Anytime solvers for variational inequalities: The (recursive) safe monotone flows

This paper synthesizes anytime algorithms, in the form of continuous-time dynamical systems, to solve monotone variational inequalities. We introduce three algorithms that solve this problem: the projected monotone flow, the safe monotone flow, and the recursive safe monotone flow. The first two systems admit dual interpretations: either as projected dynamical systems or as dynamical systems controlled with a feedback controller specified by a quadratic program derived using techniques from safety-critical control. The third flow bypasses the need to solve quadratic programs along the trajectories by incorporating a dynamics whose equilibria precisely correspond to such solutions, and interconnecting the dynamical systems on different time scales. We perform a thorough analysis of the dynamical properties of all three systems. For the safe monotone flow, we show that equilibria correspond exactly with critical points of the original problem, and the constraint set is forward invariant and asymptotically stable. The additional assumption of convexity and monotonicity allows us to derive global stability guarantees, as well as establish the system is contracting when the constraint set is polyhedral.
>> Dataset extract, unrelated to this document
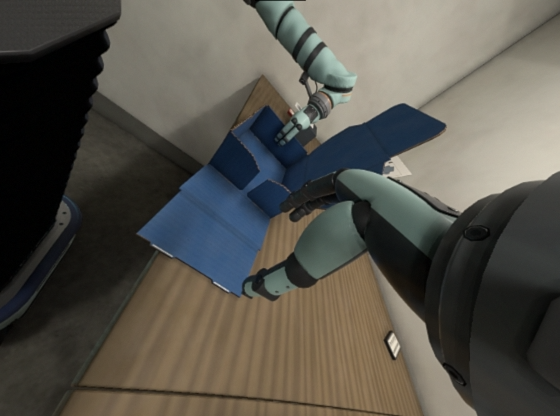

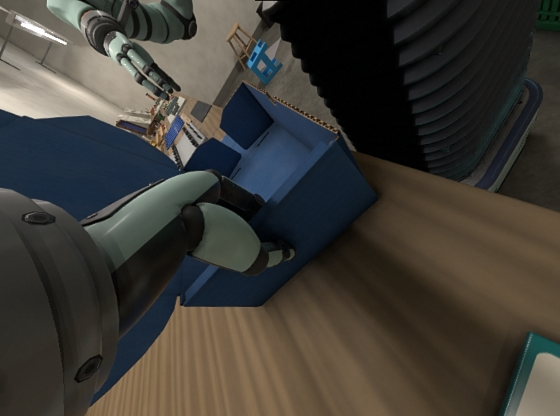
For the recursive safe monotone flow, we use tools from singular perturbation theory for contracting systems to show KKT points are locally exponentially stable and globally attracting, and obtain practical safety guarantees. We illustrate the performance of the flows on a two-player game example and also demonstrate the versatility for interconnection and regulation of dynamical processes of the safe monotone flow in an example of a receding horizon linear quadratic dynamic game.